Conflict Trends Update

AFGHANISTAN

Government troops retook Qala-e-Naw, capital of the western Badghis province, on Thursday after Taliban fighters had seized the city the day before. It was the first major provincial capital that the insurgents had captured in the course of their offensive as U.S. and NATO forces complete their withdrawal from the country. The Taliban have made significant territorial gains in the last two months, sparking fears among Afghans and outside observers alike that they could soon topple the government in Kabul. Crisis Group expert Andrew Watkins says the fight over Qala-e-Naw may be a harbinger of things to come: the next phase of Afghanistan’s war could be a seesaw battle between the government and insurgents over large population centres, even as the Taliban tighten their grip on much of the countryside.

LEBANON

Interim Prime Minister Hassan Diab told a meeting of foreign ambassadors Tuesday that Lebanon is “days away from a social explosion”, as the country’s economic meltdown causes a growing humanitarian crisis.

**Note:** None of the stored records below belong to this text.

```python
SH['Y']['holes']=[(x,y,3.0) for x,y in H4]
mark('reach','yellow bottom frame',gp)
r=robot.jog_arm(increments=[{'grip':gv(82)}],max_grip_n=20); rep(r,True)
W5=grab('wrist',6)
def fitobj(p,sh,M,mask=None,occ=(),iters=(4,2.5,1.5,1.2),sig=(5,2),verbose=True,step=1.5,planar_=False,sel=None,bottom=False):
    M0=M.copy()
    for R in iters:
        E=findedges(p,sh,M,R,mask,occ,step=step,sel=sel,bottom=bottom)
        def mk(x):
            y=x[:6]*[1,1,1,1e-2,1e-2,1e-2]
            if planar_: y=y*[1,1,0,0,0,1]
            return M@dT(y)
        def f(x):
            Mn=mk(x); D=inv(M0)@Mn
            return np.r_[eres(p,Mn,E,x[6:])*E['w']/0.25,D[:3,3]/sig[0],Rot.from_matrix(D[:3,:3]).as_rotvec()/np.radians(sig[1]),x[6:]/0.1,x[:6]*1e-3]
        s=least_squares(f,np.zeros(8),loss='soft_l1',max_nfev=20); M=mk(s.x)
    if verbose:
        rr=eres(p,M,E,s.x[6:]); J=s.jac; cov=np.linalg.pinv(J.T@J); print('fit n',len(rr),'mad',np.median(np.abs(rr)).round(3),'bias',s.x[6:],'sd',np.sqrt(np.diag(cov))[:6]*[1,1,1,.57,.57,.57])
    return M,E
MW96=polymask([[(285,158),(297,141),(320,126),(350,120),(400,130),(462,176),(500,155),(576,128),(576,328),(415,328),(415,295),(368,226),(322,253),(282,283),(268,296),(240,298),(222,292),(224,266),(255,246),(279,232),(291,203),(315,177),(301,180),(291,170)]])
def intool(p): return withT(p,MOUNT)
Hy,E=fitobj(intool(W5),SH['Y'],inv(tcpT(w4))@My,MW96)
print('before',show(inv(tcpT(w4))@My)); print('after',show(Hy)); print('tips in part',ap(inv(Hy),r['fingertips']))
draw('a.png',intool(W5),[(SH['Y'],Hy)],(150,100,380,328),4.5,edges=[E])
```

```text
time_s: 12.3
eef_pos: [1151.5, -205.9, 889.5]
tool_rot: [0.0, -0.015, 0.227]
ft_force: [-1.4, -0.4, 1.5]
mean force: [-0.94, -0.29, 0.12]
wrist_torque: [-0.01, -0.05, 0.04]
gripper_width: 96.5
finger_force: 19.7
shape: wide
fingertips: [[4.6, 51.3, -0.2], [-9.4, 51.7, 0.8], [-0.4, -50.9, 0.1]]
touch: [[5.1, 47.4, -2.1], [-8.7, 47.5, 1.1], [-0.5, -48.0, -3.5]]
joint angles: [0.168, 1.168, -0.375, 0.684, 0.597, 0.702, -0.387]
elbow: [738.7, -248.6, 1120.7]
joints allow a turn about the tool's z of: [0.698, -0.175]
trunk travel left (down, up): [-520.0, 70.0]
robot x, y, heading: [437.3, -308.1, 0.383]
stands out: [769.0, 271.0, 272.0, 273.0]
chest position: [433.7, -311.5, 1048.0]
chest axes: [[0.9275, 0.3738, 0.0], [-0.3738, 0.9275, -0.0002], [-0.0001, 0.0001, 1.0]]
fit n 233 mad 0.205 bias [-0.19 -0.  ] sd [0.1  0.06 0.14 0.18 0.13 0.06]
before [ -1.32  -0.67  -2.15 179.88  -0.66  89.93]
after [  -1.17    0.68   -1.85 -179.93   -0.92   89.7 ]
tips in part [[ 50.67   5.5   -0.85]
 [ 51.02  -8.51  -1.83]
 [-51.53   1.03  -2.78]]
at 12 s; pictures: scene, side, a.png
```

The Lebanese lira has lost more than 90 per cent of its value since mid-2019, as banks impose severe restrictions on depositors’ ability to withdraw their money. The UN estimates that 77 per cent of the population is food insecure. Meanwhile, Lebanon’s squabbling politicians have been unable to form a government since the August 2020 Beirut port disaster compelled the previous cabinet to resign. Crisis Group expert Heiko Wimmen says the political class appears unwilling to make reforms that might affect their financial interests and how they wield power. Donors should focus on emergency humanitarian aid and security-sector support, in order to stave off even greater suffering that might lead to unrest. They should also insist on transformative reforms, which are necessary if more substantial assistance is to achieve results.